As the Tories set expectations low for Thursday’s local elections, Labour is in campaign mode. The party has released its third and final party political broadcast ahead of this week’s votes. The theme of the short film is investment vs austerity attempting to lay out the reasoning behind the Labour slogan ‘for the many not the few’. In it, a host offers five members of the public money back that they lost as a result of Tory austerity. Meanwhile, a billionaire is given a £20,000 tax cut. The film goes on to suggest that only the ‘ordinary’ people put the money back in the community – while the billionaire barely notices it and moves it abroad.

The message behind the smooth broadcast is simple and typical of Labour – it reinforces the Jeremy Corbyn view that society is unequal and that those at the top don’t do their bit to share their wealth. But despite being on brand, it does reveal some of the thinking going on behind the scenes of how Labour plan to make gains in elections away from the issue of Brexit.

With the Tories expected to be punished for failing to deliver Brexit both in the local elections and the European elections, Labour also find the issue at times unhelpful on the doorstep.
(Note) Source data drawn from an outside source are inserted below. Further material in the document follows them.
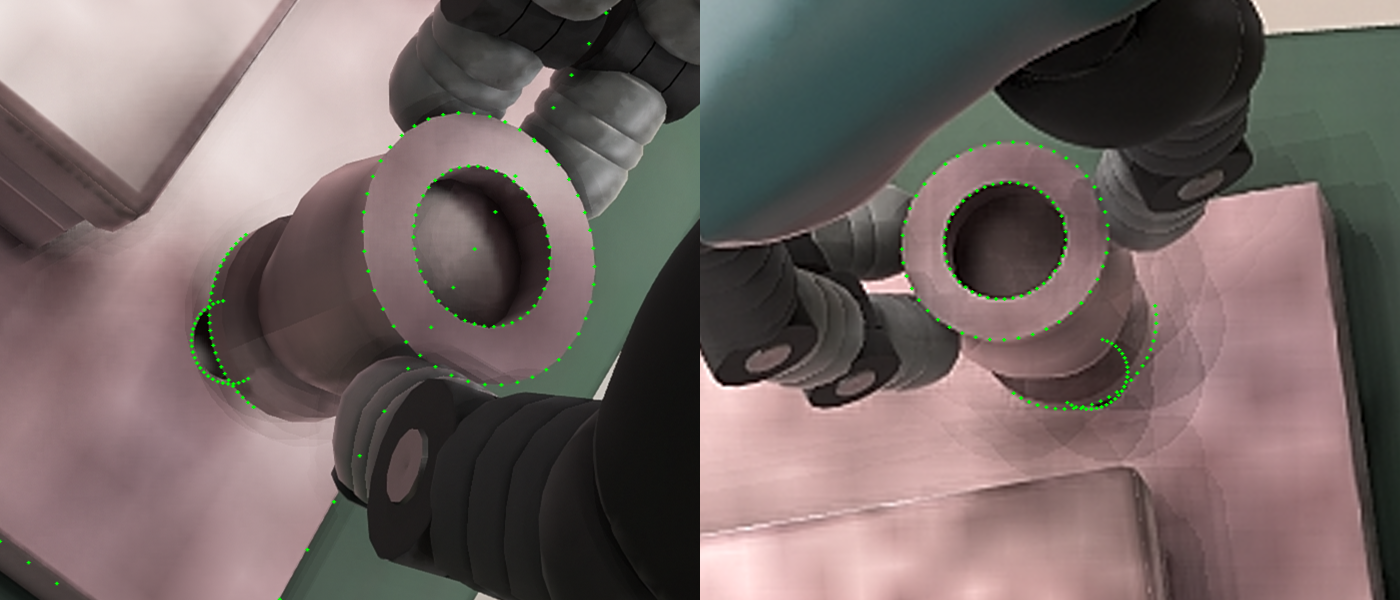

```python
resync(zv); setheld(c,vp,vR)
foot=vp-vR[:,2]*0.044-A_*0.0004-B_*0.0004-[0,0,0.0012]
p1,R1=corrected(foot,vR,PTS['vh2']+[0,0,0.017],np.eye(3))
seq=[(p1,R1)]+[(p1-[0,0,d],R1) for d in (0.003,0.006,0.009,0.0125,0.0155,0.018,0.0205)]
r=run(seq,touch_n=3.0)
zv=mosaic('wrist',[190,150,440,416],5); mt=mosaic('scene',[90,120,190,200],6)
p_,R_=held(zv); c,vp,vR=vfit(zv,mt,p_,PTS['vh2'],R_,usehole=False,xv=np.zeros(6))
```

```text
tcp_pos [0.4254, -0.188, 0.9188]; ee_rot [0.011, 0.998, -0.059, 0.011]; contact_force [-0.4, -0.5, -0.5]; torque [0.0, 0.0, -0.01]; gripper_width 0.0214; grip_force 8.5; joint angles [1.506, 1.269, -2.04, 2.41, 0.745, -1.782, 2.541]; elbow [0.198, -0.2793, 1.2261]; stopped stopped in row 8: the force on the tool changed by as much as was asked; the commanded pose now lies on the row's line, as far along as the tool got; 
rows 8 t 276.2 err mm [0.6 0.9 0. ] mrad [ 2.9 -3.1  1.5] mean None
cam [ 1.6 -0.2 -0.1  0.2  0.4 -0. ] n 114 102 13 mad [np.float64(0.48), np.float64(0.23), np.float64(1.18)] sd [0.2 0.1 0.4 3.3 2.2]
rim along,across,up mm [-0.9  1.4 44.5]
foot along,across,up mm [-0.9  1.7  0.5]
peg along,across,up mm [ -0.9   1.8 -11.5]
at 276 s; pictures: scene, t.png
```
So far Jeremy Corbyn has managed a Brexit fudge that roughly keeps the party’s coalition of voters together. However, local Labour campaigners report voter apathy on the doors with people fed up, disillusioned and worn down by the Brexit process. That is a problem for the party as they tend to benefit from high turnout – low turnout can disproportionately affect Labour. The current political turmoil could hurt Labour by making it harder to get people out to the ballot box. The prediction that the Tories are on course to lose 800/1000 seats is met with scepticism by many in Labour who see it as serious expectation management.

In order to surmount these obstacles, the view is that there are still some issues that do cut through on the doorstep. These issues are those that have made up the three latest party political broadcasts: austerity isn’t over, police cuts have led crime to rise and austerity – rather than local investment – is preventing ordinary people from rebuilding their community. These are all claims that could be countered by the Tories – the problem is the Conservatives are so consumed in the current Brexit paralysis that they have little to say in response.